Взрослые были растроганы не меньше детей. Они обступили Гореву и забросали ее вопросами. Все это был мелкий люд — маленькие служащие торговых фирм, приказчики, музыканты. В один прием они хотели узнать все новости мира, а главное — услышать хотя бы намек на то, что их ждет впереди.
— Будете жить, как жили до войны, — сказала Горева, — будете свободной Австрией, — но видела, что ей не верят.

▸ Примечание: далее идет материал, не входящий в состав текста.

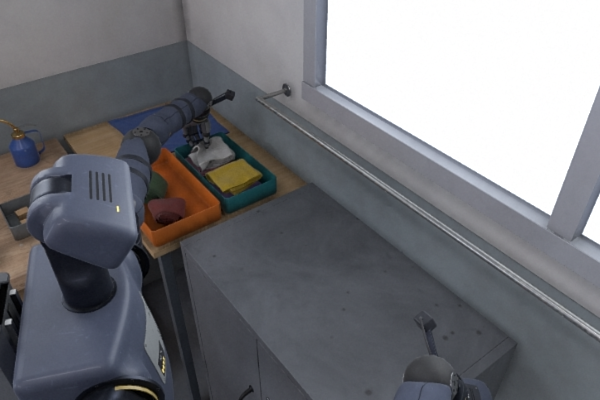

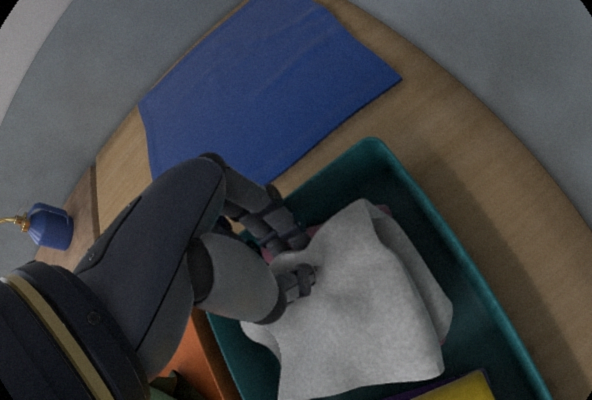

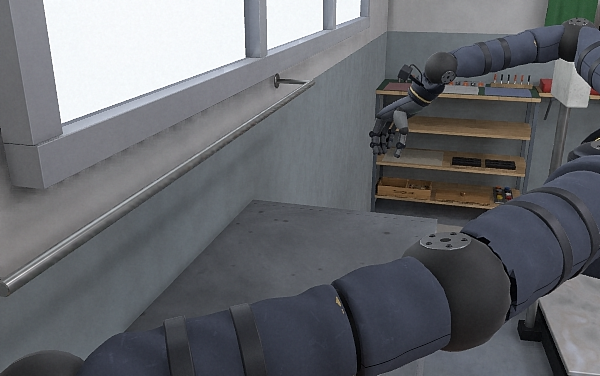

— Если верно, что навстречу русским торопятся американцы, а за ними еще и англичане, то как мы можем стать прежней Австрией? Англичане никогда добровольно не уходят оттуда, куда пришли даже случайно, — сказал музыкант в хорошем модном пальто.
— Вы бы, господа, вывесили на окнах свой национальный флаг! Третий день боев, а город молчит.
Толпа улыбнулась одной улыбкой.
— Вы считаете, что он уже взят у Гитлера?
— Конечно.
Музыкант выразил общую мысль:
— Национальный флаг поднять приятно, — больно его спускать.
— Этого делать вам не придется.
— В таком случае незачем торопиться, подождем специального указания…
И все молча согласились с ним. Да, торопиться с флагом ни к чему.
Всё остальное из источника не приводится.